Apart from the consequences of being found guilty, the Roundhead tendency of HMRC is apparent when they ponder what sort of defences should be available to the accused. They point out that the prime defence is if the person can prove that he is compliant rather than non-compliant. They go on to wonder whether it should be a defence if the taxpayer could show “reasonable care” and what would that mean? Also, would it be a defence if the person could show that appropriate professional advice had been taken and acted upon? HMRC raise these questions but they chillingly note that such defences might make it more difficult to secure convictions while of course the purpose of introducing the new offence is to make conviction easier.

It will be 2015 or 2016 before the new legislation is in force. However, on past experience, it is likely to have an element of retrospectivity. Advice and actions being taken now are likely to be exposed to scrutiny in future tax enquiries. Any element of non-compliance could be considered under the new “strict liability” regime. One example of this is the way people need to identify and rectify in a very tight time-frame the consequences of the rule change on security for loans using offshore monies. Given the complexity of the legislation, it is going to be easy to be non-compliant and the default position on non-compliance is criminality. This should influence the taxpayer whose affairs involve offshore jurisdictions. It will no doubt also concentrate the minds of advisors.

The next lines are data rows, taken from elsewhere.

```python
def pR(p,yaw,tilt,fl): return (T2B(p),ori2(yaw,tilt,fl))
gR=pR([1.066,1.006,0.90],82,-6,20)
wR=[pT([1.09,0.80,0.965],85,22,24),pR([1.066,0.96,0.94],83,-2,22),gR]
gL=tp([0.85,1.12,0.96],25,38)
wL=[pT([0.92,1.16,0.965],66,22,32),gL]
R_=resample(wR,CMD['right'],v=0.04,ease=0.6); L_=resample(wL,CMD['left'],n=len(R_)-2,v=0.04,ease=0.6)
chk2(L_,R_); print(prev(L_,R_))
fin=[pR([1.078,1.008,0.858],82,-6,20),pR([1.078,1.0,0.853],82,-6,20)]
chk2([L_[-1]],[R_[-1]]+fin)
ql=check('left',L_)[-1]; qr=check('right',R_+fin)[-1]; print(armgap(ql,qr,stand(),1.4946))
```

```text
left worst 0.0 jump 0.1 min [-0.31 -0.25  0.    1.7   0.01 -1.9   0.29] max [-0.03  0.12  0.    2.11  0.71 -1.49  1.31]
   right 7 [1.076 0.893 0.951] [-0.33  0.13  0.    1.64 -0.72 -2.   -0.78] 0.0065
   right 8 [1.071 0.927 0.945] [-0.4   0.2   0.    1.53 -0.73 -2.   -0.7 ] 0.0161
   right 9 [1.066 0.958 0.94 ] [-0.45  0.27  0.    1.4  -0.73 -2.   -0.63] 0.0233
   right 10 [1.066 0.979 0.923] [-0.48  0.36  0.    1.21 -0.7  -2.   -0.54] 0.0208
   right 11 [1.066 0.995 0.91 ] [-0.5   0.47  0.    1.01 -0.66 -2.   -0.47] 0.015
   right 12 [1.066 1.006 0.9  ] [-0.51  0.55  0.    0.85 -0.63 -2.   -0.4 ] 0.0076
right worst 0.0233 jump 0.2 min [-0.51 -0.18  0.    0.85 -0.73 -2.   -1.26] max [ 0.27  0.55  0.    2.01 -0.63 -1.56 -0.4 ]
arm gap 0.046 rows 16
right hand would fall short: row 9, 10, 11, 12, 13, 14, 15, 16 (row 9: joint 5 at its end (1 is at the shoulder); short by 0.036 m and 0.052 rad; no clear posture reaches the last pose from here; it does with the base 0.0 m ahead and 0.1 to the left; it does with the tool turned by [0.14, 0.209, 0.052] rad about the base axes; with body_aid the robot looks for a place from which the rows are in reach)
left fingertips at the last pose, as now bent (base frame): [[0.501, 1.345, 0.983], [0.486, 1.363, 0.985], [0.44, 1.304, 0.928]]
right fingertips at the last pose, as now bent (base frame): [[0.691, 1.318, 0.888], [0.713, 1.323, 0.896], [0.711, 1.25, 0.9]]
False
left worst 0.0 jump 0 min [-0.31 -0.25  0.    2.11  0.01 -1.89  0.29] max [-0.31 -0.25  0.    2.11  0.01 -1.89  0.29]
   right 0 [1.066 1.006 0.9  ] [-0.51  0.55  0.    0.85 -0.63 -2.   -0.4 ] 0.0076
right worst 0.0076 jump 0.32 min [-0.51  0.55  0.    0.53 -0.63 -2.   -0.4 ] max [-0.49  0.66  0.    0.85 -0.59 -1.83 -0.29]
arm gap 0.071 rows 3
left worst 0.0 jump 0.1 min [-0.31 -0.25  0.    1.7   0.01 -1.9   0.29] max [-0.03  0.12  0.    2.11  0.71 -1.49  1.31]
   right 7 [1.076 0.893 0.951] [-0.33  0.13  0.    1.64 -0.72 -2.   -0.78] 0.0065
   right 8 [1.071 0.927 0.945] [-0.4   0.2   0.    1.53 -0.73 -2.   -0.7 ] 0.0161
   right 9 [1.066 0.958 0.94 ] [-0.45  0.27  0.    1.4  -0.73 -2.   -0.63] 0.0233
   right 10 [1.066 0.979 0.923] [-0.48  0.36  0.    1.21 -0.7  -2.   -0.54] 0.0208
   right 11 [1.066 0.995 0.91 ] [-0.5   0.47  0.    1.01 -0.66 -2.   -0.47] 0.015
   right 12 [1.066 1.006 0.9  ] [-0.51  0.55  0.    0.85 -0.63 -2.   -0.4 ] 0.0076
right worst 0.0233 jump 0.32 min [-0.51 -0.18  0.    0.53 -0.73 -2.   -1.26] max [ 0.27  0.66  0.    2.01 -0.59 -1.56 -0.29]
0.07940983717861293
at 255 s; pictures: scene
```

For those who, by inclination or circumstance, do not hold any offshore assets, the above is no cause for rejoicing. At worst, it is an indication that the State is moving to consider a failure to get one’s tax affairs in order as a criminal offence. At best, it is indicative of a harsh application of civil penalties when one’s self-assessment is inaccurate.

Oliver_Cromwell_BWAs Oliver Cromwell almost said, praise the Lord and pass the musket.

Household Tip

Staying on the Oliver Cromwell theme, the Protector’s regime was pretty sure about what was right and what was wrong and was understandably unsympathetic to witches. The question was how to identify witches who could sometimes look sneakily like ordinary citizens. Since the starting point was that the accused was both evil and sneaky, it was important that the accusers were not unduly hindered in achieving justice. Welcome to the ducking stool approach to criminal justice. If you survived you were a witch, if you did not you were buried in the churchyard. A modern reader might wonder whether there was a Catch 22 element to this but records indicate there were few complaints. And this takes us to our household tip.

When one comes back from holiday, one occasionally finds items in the fridge, the provenance of which is uncertain, for example, eggs. Are they still (just about) fresh or have they passed that point and become stale? Adopt the ducking approach.

Put dubious eggs in a bowl of water. Those that are stale will rise to the surface. Those that are not, will not.

If you find eggs to be fresh, do not relax. The HMRC approach to criminal justice is that you can’t make an omelette without breaking eggs.